While the Aegean Sea is becoming the daily theatre for Turkey’s guns-and-drone policy, one of the consequences of the renewal of the Greek-American Defence agreement (or ‘MDCA’) is the strengthening of the U.S military in Greece, locking down Turkey, Russia and, by extension, Iran in the vast spider web of its bases.

This containment or entrapment can be clearly seen on the above map:

In Crete, the huge reinforcement of the naval base in Souda Bay, is on-going to host F-35s and UCAVs.

In Thessaly, the extension of the Larissa air force base, which enables to radiate around the whole region (the Aegean Sea and the Ionian Sea).

In Thrace, the extension of the base of Alexandroúpoli and the building-up of a radar-station to monitor the straits. The range of the future radar should allow the U.S military to monitor the entire region, as far as Syria. This new radar will be linked to the parent station located in the island of Samothrace, thus creating a dense network intended to monitor all military activities in this vast aera.

Russia's invasion of Ukraine and Turkey’s daily provocations have obviously reinforced this Greek-American strategy, which dates back to the Cold War: in the last seven months, indeed, Alexandroúpoli has proven to be a very reliable alternative to the closed Bosphorus Strait.

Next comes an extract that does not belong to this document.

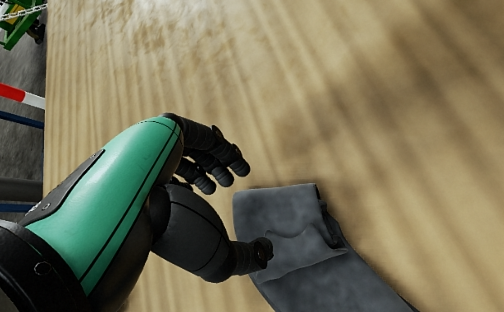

But current plans go further than a simple extension of a transit centre to go to Bulgaria, Romania or even Poland: it is about completely bypassing Turkey, whose irrational attitude will go crescendo with the Turkish internal elections of June 18, 2023, which will precede the 100th anniversary of the founding of the Turkish republic on the following October 29.

Indeed, the expansion of the port of Alexandroúpoli will allow American Aegis missile defense destroyers to home-port there, as they already do at La Rota in Spain. And the expansion of the base's infrastructure will serve as a logistics centre (equipment, ammunition, fuel, etc.) for all the countries in the region: the West-East axis with, to the East, the Balkans (where the United States monitors Serbia, protecting its Kosovar ally) and the West (monitoring Turkey), the North-South axis to serve its allies: Bulgaria, Romania, Poland, Baltic countries, by a route other than through Germany.

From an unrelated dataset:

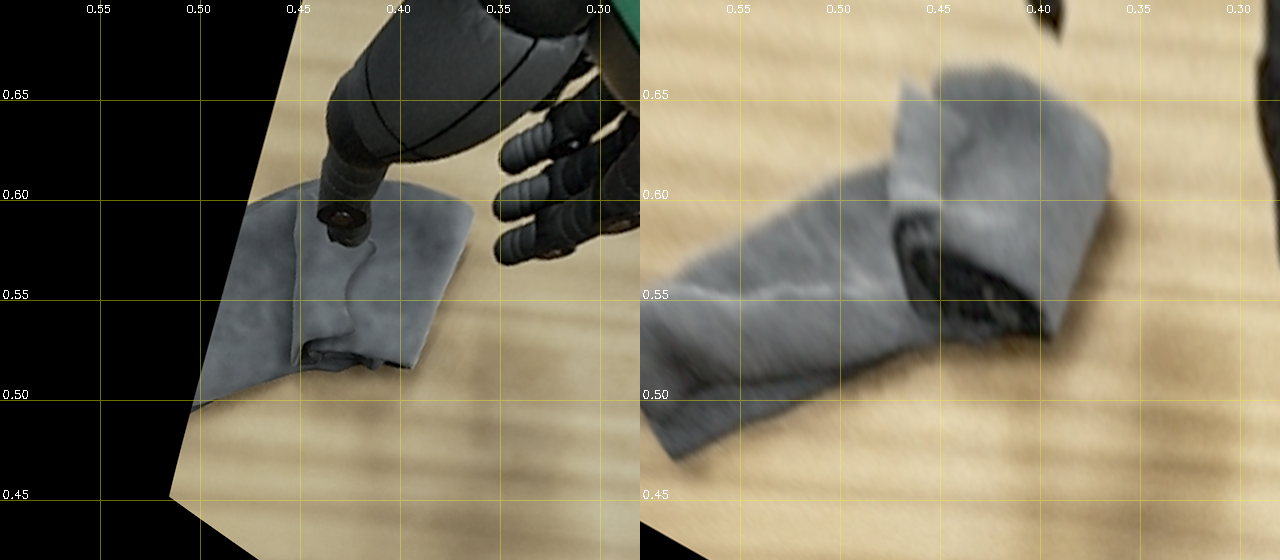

American strategists plan to supplant Turkey as a trusted ally in the region, at this stage only at the level of infrastructure and pre-positioned equipment, which, in itself, reflects an increased mistrust towards Ankara, especially at Capitol Hill.

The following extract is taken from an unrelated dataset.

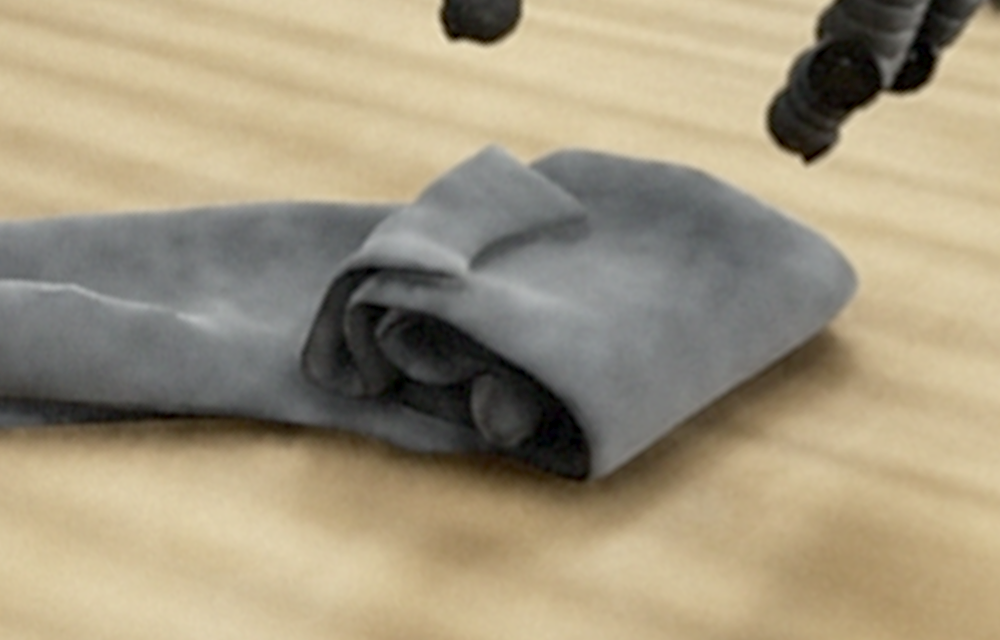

Surrounded by, and deprived of, F-35s and even threatened in its F-16 modernization program, Turkey has no alternative than run forward, with more violent speeches and daily violations of the Greek territory.

Meanwhile, the Greek diplomacy is building-up a dense network of allies, from Egypt and the Gulf monarchies to Asia (as in India recently), leaving Turkey marginalized in NATO despite its once-crucial control of the Bosphorous.